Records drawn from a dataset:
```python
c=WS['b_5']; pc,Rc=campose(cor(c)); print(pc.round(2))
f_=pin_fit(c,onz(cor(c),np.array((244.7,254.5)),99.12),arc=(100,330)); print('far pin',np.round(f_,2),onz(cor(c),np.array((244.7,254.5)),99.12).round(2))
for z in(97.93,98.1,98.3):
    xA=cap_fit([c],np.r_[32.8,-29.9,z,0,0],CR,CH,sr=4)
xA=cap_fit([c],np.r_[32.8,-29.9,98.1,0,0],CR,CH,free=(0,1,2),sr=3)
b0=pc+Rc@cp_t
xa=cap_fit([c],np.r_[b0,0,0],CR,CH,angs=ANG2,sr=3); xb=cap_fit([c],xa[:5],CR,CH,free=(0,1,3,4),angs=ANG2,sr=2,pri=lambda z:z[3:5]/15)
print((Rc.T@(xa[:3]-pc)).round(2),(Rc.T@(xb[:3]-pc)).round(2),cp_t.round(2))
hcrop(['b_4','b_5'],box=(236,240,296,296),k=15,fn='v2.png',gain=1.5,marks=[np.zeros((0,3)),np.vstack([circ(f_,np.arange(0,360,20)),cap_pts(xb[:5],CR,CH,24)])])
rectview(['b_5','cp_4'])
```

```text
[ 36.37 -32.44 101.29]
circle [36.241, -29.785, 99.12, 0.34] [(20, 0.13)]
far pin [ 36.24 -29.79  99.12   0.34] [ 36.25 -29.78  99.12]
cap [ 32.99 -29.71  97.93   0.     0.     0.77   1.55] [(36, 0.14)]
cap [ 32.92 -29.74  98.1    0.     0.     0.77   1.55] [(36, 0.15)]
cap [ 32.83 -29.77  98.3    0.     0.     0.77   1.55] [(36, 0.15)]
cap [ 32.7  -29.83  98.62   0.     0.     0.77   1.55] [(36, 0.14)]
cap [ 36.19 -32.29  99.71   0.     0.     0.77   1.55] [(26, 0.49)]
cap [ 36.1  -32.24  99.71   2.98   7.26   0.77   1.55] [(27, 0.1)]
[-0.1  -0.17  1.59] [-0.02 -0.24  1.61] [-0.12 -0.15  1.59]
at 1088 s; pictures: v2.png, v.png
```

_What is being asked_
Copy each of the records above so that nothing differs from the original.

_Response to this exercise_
```python
c=WS['b_5']; pc,Rc=campose(cor(c)); print(pc.round(2))
f_=pin_fit(c,onz(cor(c),np.array((244.7,254.5)),99.12),arc=(100,330)); print('far pin',np.round(f_,2),onz(cor(c),np.array((244.7,254.5)),99.12).round(2))
for z in(97.93,98.1,98.3):
    xA=cap_fit([c],np.r_[32.8,-29.9,z,0,0],CR,CH,sr=4)
xA=cap_fit([c],np.r_[32.8,-29.9,98.1,0,0],CR,CH,free=(0,1,2),sr=3)
b0=pc+Rc@cp_t
xa=cap_fit([c],np.r_[b0,0,0],CR,CH,angs=ANG2,sr=3); xb=cap_fit([c],xa[:5],CR,CH,free=(0,1,3,4),angs=ANG2,sr=2,pri=lambda z:z[3:5]/15)
print((Rc.T@(xa[:3]-pc)).round(2),(Rc.T@(xb[:3]-pc)).round(2),cp_t.round(2))
hcrop(['b_4','b_5'],box=(236,240,296,296),k=15,fn='v2.png',gain=1.5,marks=[np.zeros((0,3)),np.vstack([circ(f_,np.arange(0,360,20)),cap_pts(xb[:5],CR,CH,24)])])
rectview(['b_5','cp_4'])
```

```text
[ 36.37 -32.44 101.29]
circle [36.241, -29.785, 99.12, 0.34] [(20, 0.13)]
far pin [ 36.24 -29.79  99.12   0.34] [ 36.25 -29.78  99.12]
cap [ 32.99 -29.71  97.93   0.     0.     0.77   1.55] [(36, 0.14)]
cap [ 32.92 -29.74  98.1    0.     0.     0.77   1.55] [(36, 0.15)]
cap [ 32.83 -29.77  98.3    0.     0.     0.77   1.55] [(36, 0.15)]
cap [ 32.7  -29.83  98.62   0.     0.     0.77   1.55] [(36, 0.14)]
cap [ 36.19 -32.29  99.71   0.     0.     0.77   1.55] [(26, 0.49)]
cap [ 36.1  -32.24  99.71   2.98   7.26   0.77   1.55] [(27, 0.1)]
[-0.1  -0.17  1.59] [-0.02 -0.24  1.61] [-0.12 -0.15  1.59]
at 1088 s; pictures: v2.png, v.png
```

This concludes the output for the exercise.